日本テレビ 持ち株会社に移行 BS、CSを経営統合

国内大手地上波放送局の日本テレビ放送網が、持ち株会社に移行する。5月10日に同社の関係会社である衛星放送局BS日本、CS放送局シーエス日本と経営統合で合意した。
日本テレビは現在の事業のうちグループ管理事業以外を事業分割として子会社に移行、さらに2012年10月1日付で日本テレビホールディングス(日本テレビHD)に商号変更する。日本テレビHDは(新)日本テレビ放送網となる分割子会社、BS日本、シーエス日本などを統括する持ち株会社として機能する。BS日本、シーエス日本は株式交換により、日本テレビHDの完全子会社となる予定だ。

日本テレビHDは、3つの放送局のほか、映像パッケージのグループ会社バップや日本テレビ音楽なども子会社として管理する。
一方で、アニメ製作のマッドハウス、ネット・モバイル関連事業のフォアキャスト・コミュニケーションズは(新)日本テレビ放送網の子会社で、日本テレビHDの孫会社となる。同様に映画事業の日活、映像作品投資ファンドD.N.ドリームパートナーズも(新)日本テレビ放送網の関連会社の位置づけだ。

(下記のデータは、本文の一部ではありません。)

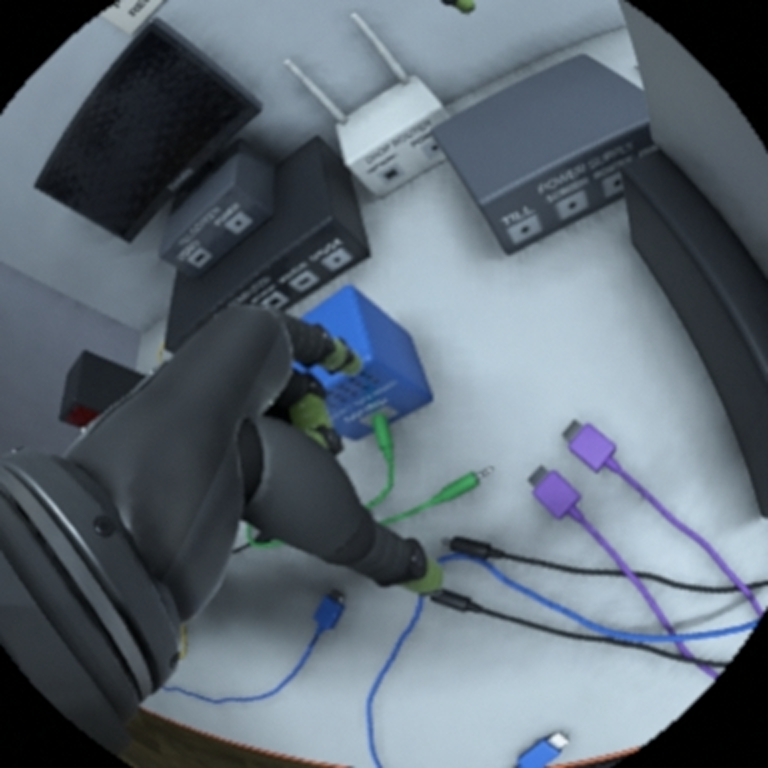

日本テレビの2012年3月期の売上高はおよそ3000億円超ある。BS日本は約110億円、シーエス日本は日テレG+、日テレNEWS24、日テレプラスなどを運営し40億円程度の売り上げになる。経営規模の違いから見ても、事実上、日本テレビが両局を吸収したかたちだ。
持ち株会社への移行は、同一企業が複数の放送局を保有することを容易にした認定放送持株会社が認められるようになったためだ。在京キー局では、すでにフジテレビ、TBS(東京放送)、テレビ東京も持ち株会社に移行しておりこれに続く動きだ。
日本テレビは今回の持ち株会社化で、地上波放送と成長の続くBSチャンネル、CSチャンネルをより一体的に運営できるようになる。メディアごとの棲み分けも進みそうだ。
さらに、放送・メディアとコンテンツ(番組)制作の強化も進めるとしている。持株会社設立をきっかけに、事業の多角化もさらに目指されることになりそうだ。